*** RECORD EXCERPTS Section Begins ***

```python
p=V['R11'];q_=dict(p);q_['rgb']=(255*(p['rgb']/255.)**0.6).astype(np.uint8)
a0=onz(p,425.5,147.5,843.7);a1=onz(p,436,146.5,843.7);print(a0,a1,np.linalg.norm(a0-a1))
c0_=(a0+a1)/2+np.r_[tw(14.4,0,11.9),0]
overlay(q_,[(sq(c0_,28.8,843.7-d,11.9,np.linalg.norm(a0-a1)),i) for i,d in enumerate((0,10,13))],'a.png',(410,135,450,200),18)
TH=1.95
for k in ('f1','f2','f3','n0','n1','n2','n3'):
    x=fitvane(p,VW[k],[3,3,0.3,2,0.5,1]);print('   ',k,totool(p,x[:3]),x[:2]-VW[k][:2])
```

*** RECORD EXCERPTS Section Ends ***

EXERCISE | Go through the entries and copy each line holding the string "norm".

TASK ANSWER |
a0=onz(p,425.5,147.5,843.7);a1=onz(p,436,146.5,843.7);print(a0,a1,np.linalg.norm(a0-a1))
overlay(q_,[(sq(c0_,28.8,843.7-d,11.9,np.linalg.norm(a0-a1)),i) for i,d in enumerate((0,10,13))],'a.png',(410,135,450,200),18)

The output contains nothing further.